1Pe 2:11 Amados, yo os ruego como a extranjeros y peregrinos, que os abstengáis de los deseos carnales que batallan contra el alma,
Aunque se han hecho una serie de conjeturas acerca de la clase de persona que estaba describiendo Pablo en Romanos 7, no es descabellado creer que estaba hablando de su propia realidad.
Todos hemos visto en nuestro interior la misma interminable puja entre la carne y el espíritu. «No hago el bien que quiero, sino el mal que no quiero, eso hago. Y si hago lo que no quiero, ya no lo hago yo, sino el pecado que está en mí» (Ro 7.19–21).
De esta observación, quedan dos reflexiones. En primer lugar, como líder, nunca se confíe de que esta libre de caer, y de caer en forma estrepitosa.
Debe cultivar siempre una actitud sabia hacia los potenciales problemas que pueden llevarle a tropezar, manteniendo en alto la guardia contra las manifestaciones de la carne.
Hombres más consagrados que usted y yo han caído, y haremos bien en recordarlo.
En segundo lugar, no se exaspere con las manifestaciones de la carne en su propia vida.
A veces, luego de momentos realmente sublimes en Su presencia, encontramos que los pensamientos más horribles atraviesan nuestra mente.
No se condene por esto.
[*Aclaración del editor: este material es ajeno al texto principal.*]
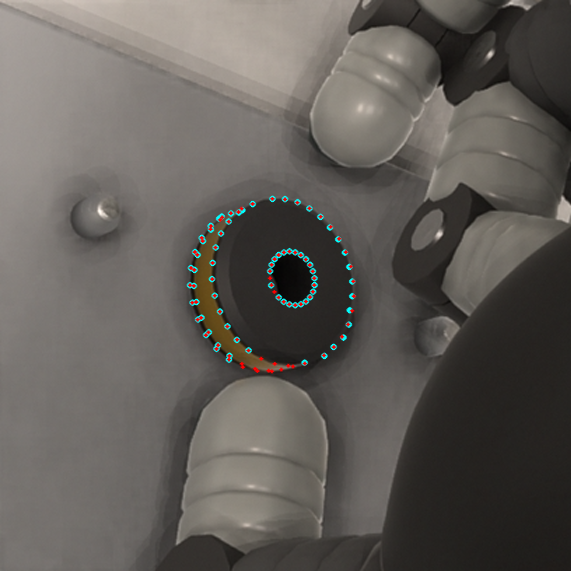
Ya hemos sido perdonados, estamos siendo perdonados y seremos perdonados hay un progreso constante en nuestra salvación.
1Pe 1:3 Bendito el Dios y Padre de nuestro Señor Jesucristo, que según su grande misericordia nos hizo renacer para una esperanza viva, por la resurrección de Jesucristo de los muertos,
1Pe 1:4 para una herencia incorruptible, incontaminada e inmarcesible, reservada en los cielos para vosotros,
1Pe 1:5 que sois guardados por el poder de Dios mediante la fe, para alcanzar la salvación que está preparada para ser manifestada en el tiempo postrero.
1Pe 1:6 En lo cual vosotros os alegráis, aunque ahora por un poco de tiempo, si es necesario, tengáis que ser afligidos en diversas pruebas,
1Pe 1:7 para que sometida a prueba vuestra fe, mucho más preciosa que el oro, el cual aunque perecedero se prueba con fuego, sea hallada en alabanza, gloria y honra cuando sea manifestado Jesucristo,
1Pe 1:8 a quien amáis sin haberle visto, en quien creyendo, aunque ahora no lo veáis, os alegráis con gozo inefable y glorioso;
1Pe 1:9 obteniendo el fin de vuestra fe, que es la salvación de vuestras almas.
Cuando Cristo animó a los discípulos a que oraran para no entrar en tentación, les estaba señalando que la carne siempre iba a ser motivo de estorbo para quienes quieren avanzar hacia cosas mayores en la vida espiritual.
Por esto podemos identificarnos con el apóstol Pablo, cuando exclamó: «¡Miserable de mí! ¿quién me librará de este cuerpo de muerte? Gracias doy a Dios, por Jesucristo Señor nuestro».
No es la presencia del pecado en su vida lo que lo descalifica para el ministerio, sino que usted conviva con él.
Y es aquí volvemos a mencionar la máxima que ya hemos usado en otros momentos: “Mas importante que el método es el motivo”
Para pensar:
«Las más grandes luchas de esta vida no se dan entre los inconversos, sino entre los salvos». D. G. Barnhouse.